1st July 2015
Stock markets in Europe rallied strongly on Wednesday (July 1st) as reports Greece was edging closer to agreeing a fresh bailout deal with its creditors boosted sentiment.
The FTSE 100 climbed 1.3 per cent in morning trading, while Germany’s DAX and the French CAC 40 both rose by more than two per cent amid growing optimism an agreement could be reached.
Improving market sentiment came despite Greece missing a key loan repayment to the International Monetary Fund on Tuesday.
A sharp sell-off in stocks and peripheral bonds on Monday and Tuesday was turned around as the Financial Times reported that Greek prime minister Alexis Tsipras was now prepared to accept creditors' demands for a bailout.
Yields on Spanish, Italian and Portuguese bonds fell, while the German 10-year bond yield rose as risk appetite returned to the market.

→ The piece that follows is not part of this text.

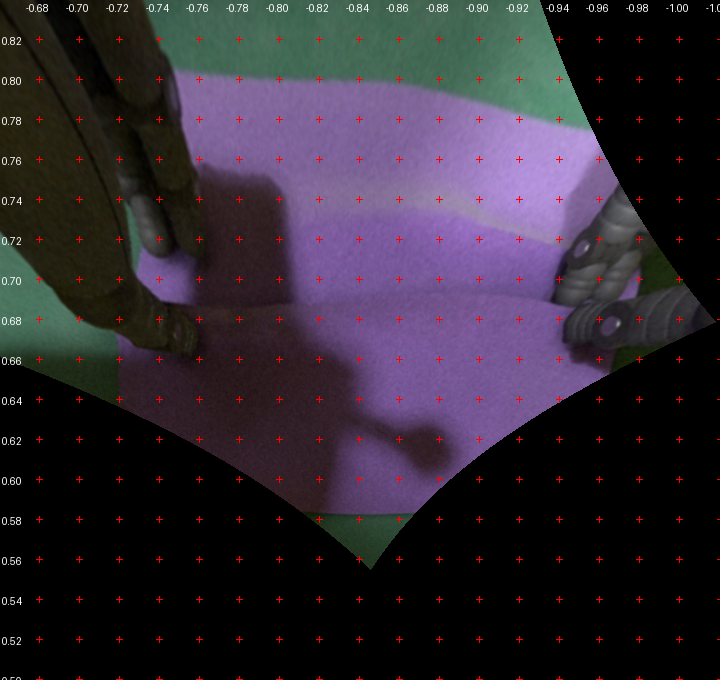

In the foreign exchange market, the euro was flat against the dollar having stabilised following Monday’s sell-off.
Sterling was down against the dollar, with GBP/USD at a two-week low after UK manufacturing data missed its mark.
Britain’s manufacturing PMI for June was the weakest for two years, calming expectations the Bank of England will seek to raise rates sooner rather than later.
Rob Dobson, senior economist at survey compilers Markit, said: “Growth trends in output and new orders were the weakest since the opening quarter of 2013, as a strong sterling exchange rate and subdued demand from mainland Europe offset the continued solidity of the domestic market.”
Oil prices fell, with crude for delivery in August dropping one per cent in New York. Brent crude also dipped on soft Chinese manufacturing data and a report that showed a rise in US stockpiles.
The American Petroleum Institute said inventories climbed by 1.9 million barrels last week, while the US Energy Information Department reported that crude production rose by 9,000 barrels a day to 9.7 million barrels in April, the highest level since May 1971.